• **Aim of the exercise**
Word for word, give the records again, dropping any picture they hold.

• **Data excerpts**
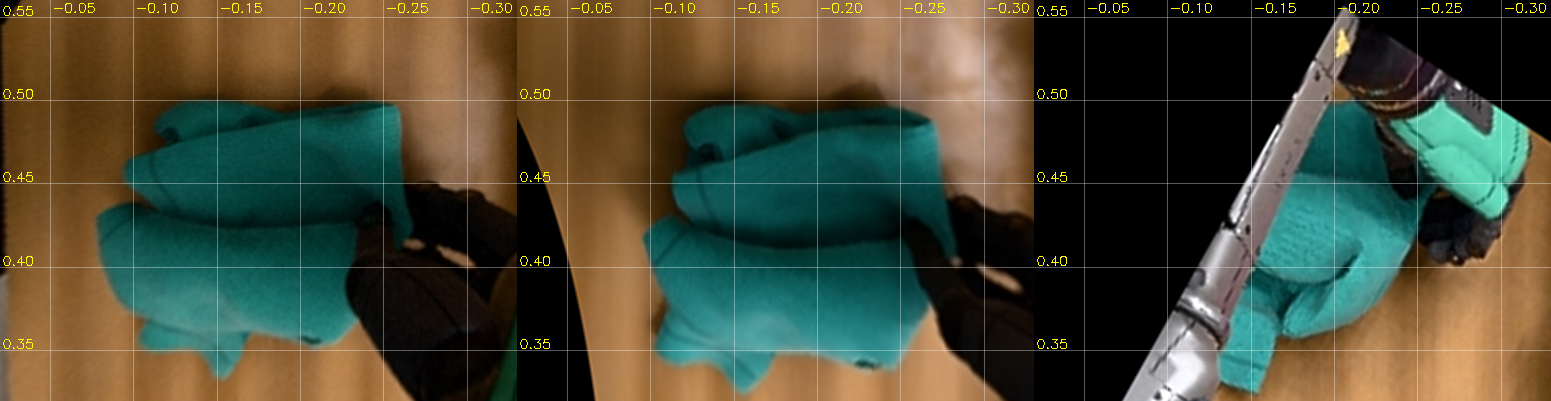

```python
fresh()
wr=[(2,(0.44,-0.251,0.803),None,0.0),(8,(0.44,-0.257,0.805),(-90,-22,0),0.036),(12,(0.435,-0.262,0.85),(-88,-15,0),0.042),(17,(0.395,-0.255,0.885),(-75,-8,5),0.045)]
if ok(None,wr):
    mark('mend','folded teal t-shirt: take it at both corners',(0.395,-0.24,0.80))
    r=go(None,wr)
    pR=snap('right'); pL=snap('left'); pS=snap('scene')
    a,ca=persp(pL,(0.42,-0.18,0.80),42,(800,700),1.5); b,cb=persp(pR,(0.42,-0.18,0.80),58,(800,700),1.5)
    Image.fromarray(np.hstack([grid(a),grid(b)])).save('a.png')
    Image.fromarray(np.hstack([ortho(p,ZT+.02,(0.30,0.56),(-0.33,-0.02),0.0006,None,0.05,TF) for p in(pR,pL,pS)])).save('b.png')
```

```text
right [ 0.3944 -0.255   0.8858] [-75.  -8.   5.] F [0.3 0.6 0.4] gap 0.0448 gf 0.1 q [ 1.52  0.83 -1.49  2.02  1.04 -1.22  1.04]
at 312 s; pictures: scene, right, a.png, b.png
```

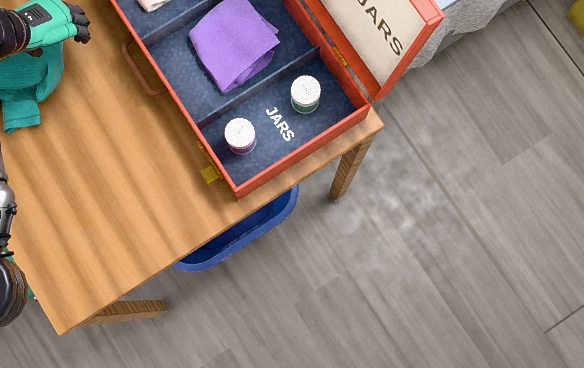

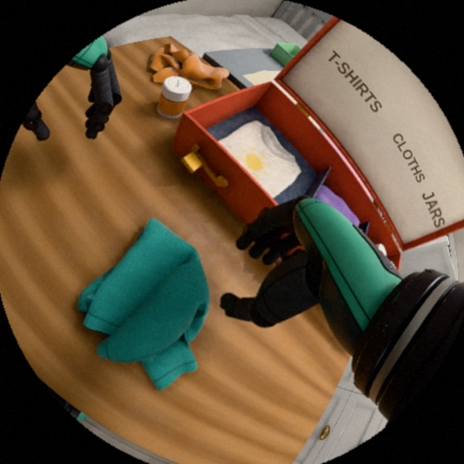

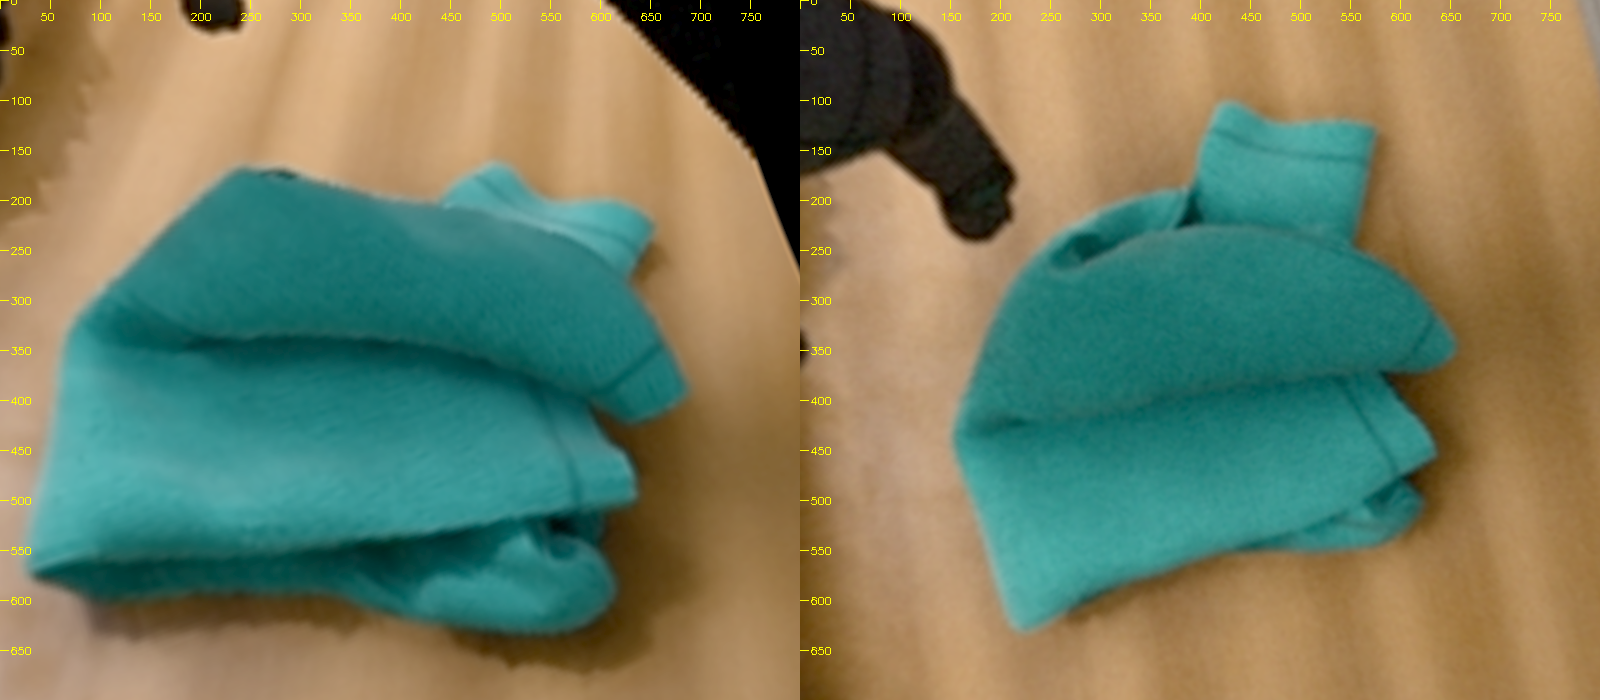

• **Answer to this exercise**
```python
fresh()
wr=[(2,(0.44,-0.251,0.803),None,0.0),(8,(0.44,-0.257,0.805),(-90,-22,0),0.036),(12,(0.435,-0.262,0.85),(-88,-15,0),0.042),(17,(0.395,-0.255,0.885),(-75,-8,5),0.045)]
if ok(None,wr):
    mark('mend','folded teal t-shirt: take it at both corners',(0.395,-0.24,0.80))
    r=go(None,wr)
    pR=snap('right'); pL=snap('left'); pS=snap('scene')
    a,ca=persp(pL,(0.42,-0.18,0.80),42,(800,700),1.5); b,cb=persp(pR,(0.42,-0.18,0.80),58,(800,700),1.5)
    Image.fromarray(np.hstack([grid(a),grid(b)])).save('a.png')
    Image.fromarray(np.hstack([ortho(p,ZT+.02,(0.30,0.56),(-0.33,-0.02),0.0006,None,0.05,TF) for p in(pR,pL,pS)])).save('b.png')
```

```text
right [ 0.3944 -0.255   0.8858] [-75.  -8.   5.] F [0.3 0.6 0.4] gap 0.0448 gf 0.1 q [ 1.52  0.83 -1.49  2.02  1.04 -1.22  1.04]
at 312 s; pictures: scene, right, a.png, b.png
```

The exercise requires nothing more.